OAO Gazprom will get an antitrust complaint from the European Union as soon as Wednesday in a two-year-old probe into gas pricing that’s been delayed amid political tension in Ukraine, according to an EU official.
The EU, which relies heavily on Russian gas, will send a statement of objections to Gazprom that lays out where regulators see possible violations of competition law, according to the official, who asked not to be identified because the decision isn’t public.

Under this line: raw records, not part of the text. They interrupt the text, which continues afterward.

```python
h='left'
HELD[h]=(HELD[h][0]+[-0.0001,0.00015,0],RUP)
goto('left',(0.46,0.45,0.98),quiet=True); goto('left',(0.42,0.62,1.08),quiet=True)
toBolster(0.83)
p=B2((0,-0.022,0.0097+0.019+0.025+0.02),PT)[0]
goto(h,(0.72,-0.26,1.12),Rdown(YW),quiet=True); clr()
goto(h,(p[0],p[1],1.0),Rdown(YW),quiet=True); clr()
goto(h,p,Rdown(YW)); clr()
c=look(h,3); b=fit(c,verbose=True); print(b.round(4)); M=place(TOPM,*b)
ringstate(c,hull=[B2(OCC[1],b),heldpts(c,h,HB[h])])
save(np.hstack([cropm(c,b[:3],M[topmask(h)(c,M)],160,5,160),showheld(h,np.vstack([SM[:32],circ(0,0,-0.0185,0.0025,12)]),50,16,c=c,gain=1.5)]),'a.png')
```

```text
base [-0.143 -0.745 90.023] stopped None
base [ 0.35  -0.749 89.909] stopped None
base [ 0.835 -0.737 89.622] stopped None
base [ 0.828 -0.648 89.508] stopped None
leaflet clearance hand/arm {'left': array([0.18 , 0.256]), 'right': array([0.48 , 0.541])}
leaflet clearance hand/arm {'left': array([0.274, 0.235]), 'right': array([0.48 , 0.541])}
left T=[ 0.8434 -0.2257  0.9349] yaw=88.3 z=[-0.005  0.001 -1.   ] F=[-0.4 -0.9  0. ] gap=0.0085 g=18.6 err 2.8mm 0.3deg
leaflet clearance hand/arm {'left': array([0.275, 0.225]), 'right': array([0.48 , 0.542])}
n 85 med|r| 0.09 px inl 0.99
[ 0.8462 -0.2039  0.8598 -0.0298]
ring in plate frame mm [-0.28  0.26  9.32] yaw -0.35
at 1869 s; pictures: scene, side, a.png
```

The EU has been examining whether the company’s contracts unfairly link oil and gas prices and prevent customers from reselling gas.
“What we’re looking at is whether customers are getting the best prices or if a dominant company is using its remarkable strength to get different prices for different customers,” EU Competition Commissioner Margrethe Vestager told Bloomberg TV in New York on Monday. “It means quite a lot for a country if it pays more for its gas than maybe it ought to do.”

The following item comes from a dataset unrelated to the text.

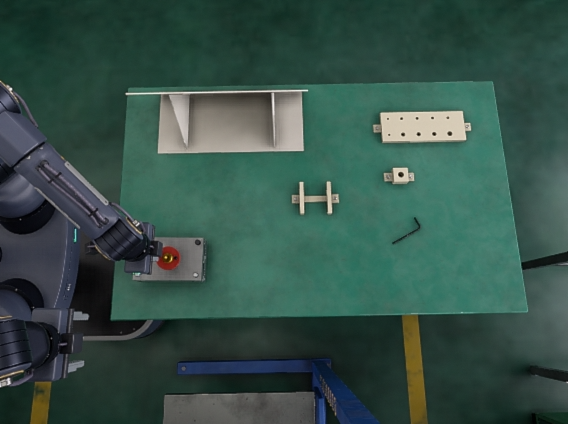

The complaint would be the second in as many weeks for Vestager, who escalated a probe into search-engine giant Google Inc. The 47-year-old Vestager said last week that she planned to act “decisively against energy companies that harm rivals” and “block energy flows from one EU country to another.”

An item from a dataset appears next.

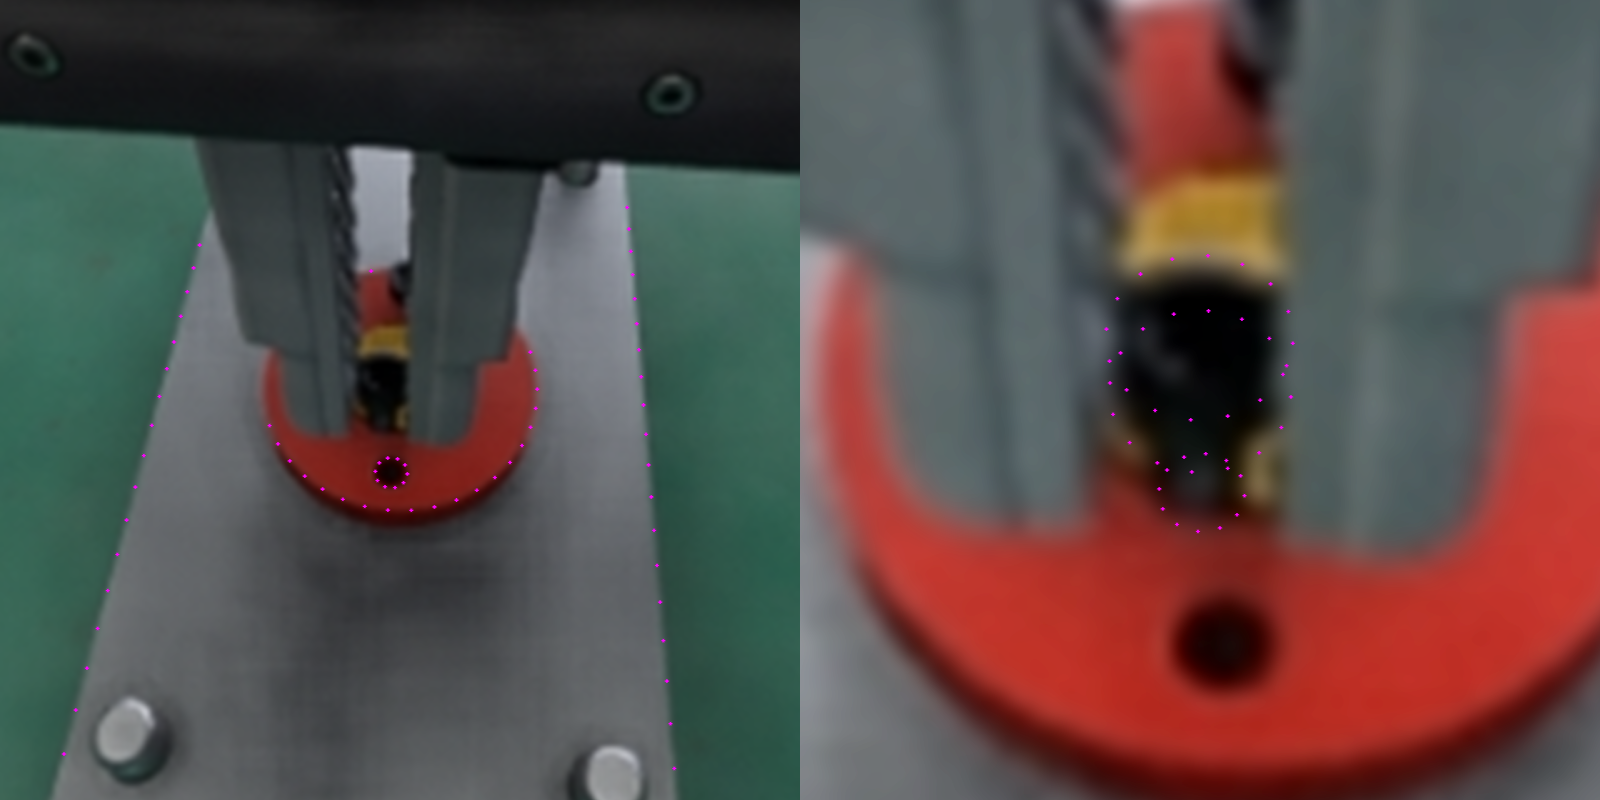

Sergei Kupriyanov, a spokesman for Moscow-based Gazprom, declined to comment as did Ricardo Cardoso, a commission spokesman. Vestager also declined to comment on whether objections would be sent, saying no decision had yet been made.
Settlement talks with Gazprom, which is owned by the Russian government, froze as tensions escalated about Russia’s actions in Ukraine, where it annexed the Crimea region and was accused of supporting an insurgency that’s threatened to split the country apart. Russia’s relations with the U.S. and the EU have sunk to post-Cold War lows since the crisis.
Europe imported 27 percent of its natural gas from Russia last year. The 28-nation bloc imports 53 percent of the energy it consumes at a cost of about 1 billion euros ($1.08 billion) per day, according to the commission.
The antitrust probe is “unequivocally” not payback for Russia’s actions in Ukraine, Vestager told Bloomberg TV.
“For me it is important that any case can stand up in court. And a court doesn’t like opinions or emotions, they want facts and that’s what I’m here for,” she said. While Gazprom is “a very commercial company” that behaves as other businesses in a market, it is “very dominant.”
The EU’s antitrust case against Gazprom hit the headlines in 2011 with raids on Gazprom and its customers. Regulators opened a formal probe the following year, saying sales contracts that linked natural gas to oil prices may no longer be justified because gas was increasingly being traded on spot markets as a shale gas boom expanded supplies.
The EU was also examining concerns that Gazprom’s contracts may have prevented gas from being traded between countries and thwarted customers seeking to find new energy providers.